L’empathie envers l’Autre. De Léon Dion à Ramsay Cook, de Charles Taylor à Fernand Dumont, toutes les personnes et tous les intellectuels qui ont trouvé André Laurendeau sur leur chemin reconnaissaient en lui une telle orientation-disposition. Il savait écouter autrui, s’intéresser à elle ou à lui. Une telle vertu transparaît dans les pages du journal de bord qu’il a tenu au temps de la Commission d’enquête sur le bilinguisme et le biculturalisme, dont il fut le co-président de 1963 jusqu’à sa mort en juin 1968. Il y a trente ans, à Calgary, grâce à la générosité de l’historien Donald Smith qui organisa cette rencontre, cela me fut confirmé avec émotion par Gertrude Laing, cette autre grande humaniste qui participa comme commissaire à l’aventure de la Commission Laurendeau-Dunton.  Dans le journal de bord, l’empathie de Laurendeau pour les Canadiennes et Canadiens anglophones impressionne. Dans un autre de ses livres, Ces choses qui nous arrivent, c’est l’empathie de Laurendeau, même quand elle fait irruption sous les traits de la critique,  envers ses compatriotes de langue française, qui émeut. 1967, l’année du Centenaire de la Confédération et celle de l’Exposition universelle de Montréal, j’en fais l’hypothèse, ce fut l’année de l’empathie la plus grande du Canada de langue anglaise, et de sa population, envers le Canada français, le Québec, le bilinguisme. À 50 ans de distance, quand on observe le Canada contemporain, et quand on le compare avec celui de l’année du Centenaire et de l’Expo de Montréal, cela me semble être une des différences qui frappent le plus. J’y reviendrai en conclusion. Auparavant, sur un mode un peu nostalgique, repassons les principaux événements de cette époustouflante année 1967.
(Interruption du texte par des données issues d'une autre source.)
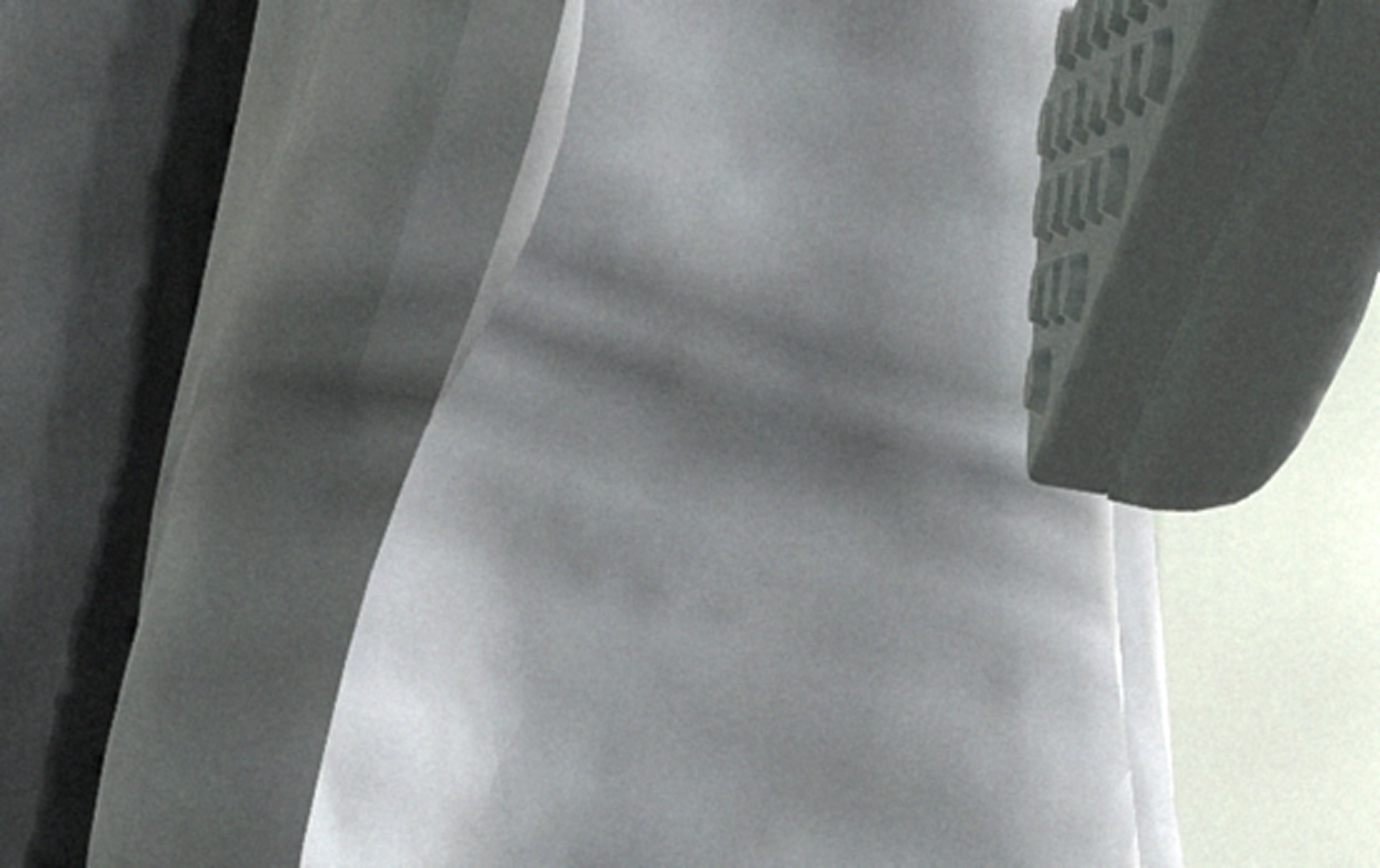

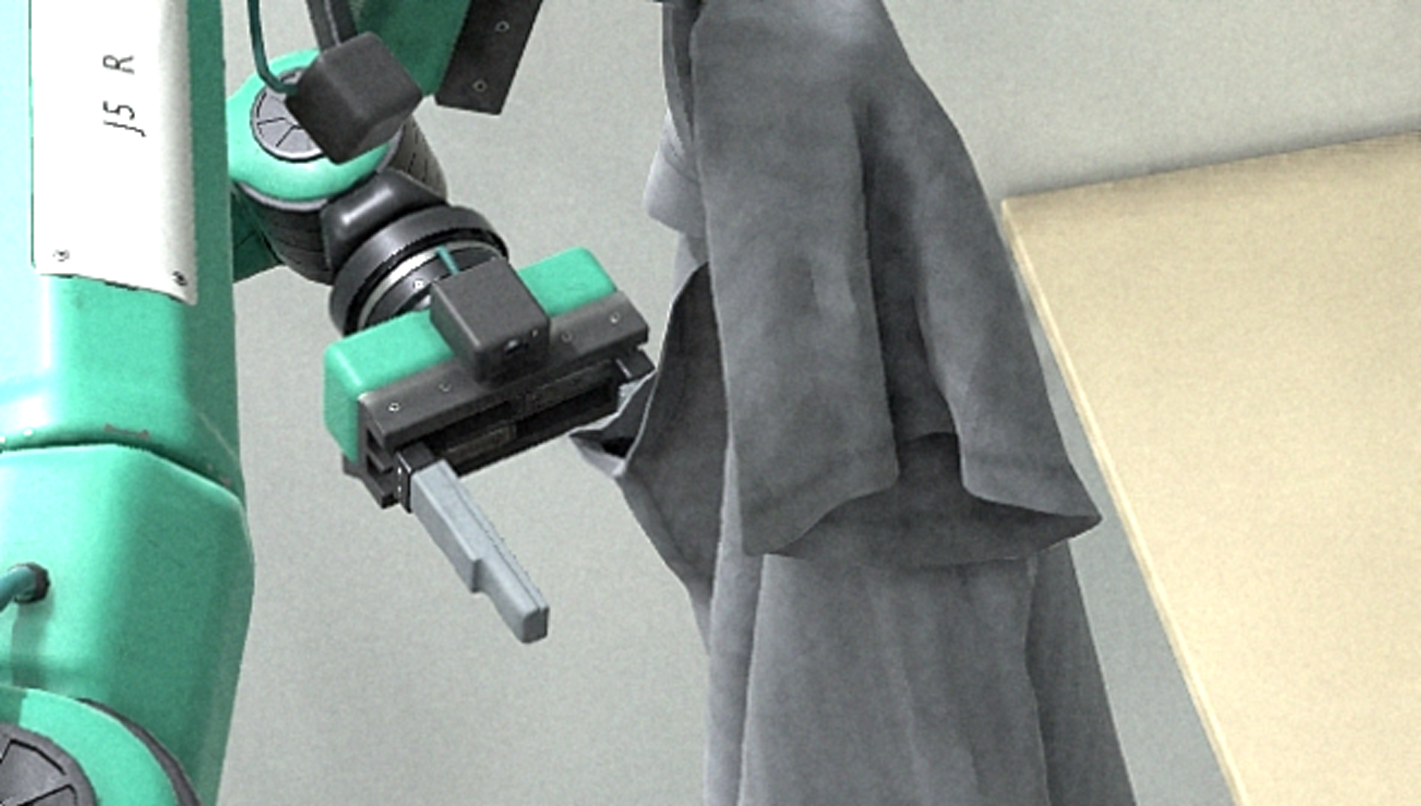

Déroulement de l’année 1967

Janvier : Inauguration de la flamme du Centenaire de la Confédération sur la colline parlementaire à Ottawa; retour à Montréal, pour être cités à leur procès, des felquistes Charles Gagnon et Pierre Vallières.

Avril : Pierre-Elliott Trudeau devient ministre fédéral de la Justice et commence à imaginer des réformes législatives progressistes,  notamment celle de la légalisation de l’avortement; création de l’Ordre du Canada; ouverture de l’exposition universelle de Montréal; Gérard Bergeron publie son livre, Le Canada français après deux siècles de patience.

Mai : Le gouvernement du Québec crée le Ministère des Relations internationales, lequel s’appuiera sur la doctrine Gérin-Lajoie, voulant que la province puisse disposer à l’étranger des compétences qui sont les siennes à l’interne; le Premier ministre du Québec, Daniel Johnson, fait un voyage officiel en France; l’historien quasi-officiel du nationalisme canadien-français, Lionel Groulx, meurt le 23 mai.

Juin : L’éminence grise du journal le Devoir, Claude Ryan, publie une série d’articles essentiels à l’occasion du centenaire de la fondation fédérale du Canada.

Juillet : À Ottawa et ailleurs, des célébrations entourent le Centenaire de la Confédération; Charles de Gaulle traverse l’Atlantique sur le Colbert, et prononce le 24 juillet au balcon de l’hôtel de ville de Montréal, ses paroles célèbres : « Vive le Québec libre ! ». Paul Desmarais achète le journal La Presse; Pierre Péladeau lance le Journal de Québec après le Journal de Montréal.

Août : François Aquin devient le premier député indépendantiste à siéger à l’Assemblée législative du Québec; la Révolution tranquille bat son plein, et la Commission Castonguay remet son rapport sur l’avenir de la santé et des services sociaux, étape capitale dans l’approfondissement d’un État-Providence québécois.

Septembre : À la veille d’un important congrès libéral à Québec, René Lévesque annonce qu’il prônera désormais la souveraineté-association; Pierre-Elliott Trudeau, avec l’aide de son ami Gérard Pelletier, publie Le fédéralisme et la société canadienne-française.

Octobre : Au terme d’un congrès tout en bouleversements, René Lévesque quitte le Parti libéral du Québec; les États généraux du Canada français se tiennent à Montréal.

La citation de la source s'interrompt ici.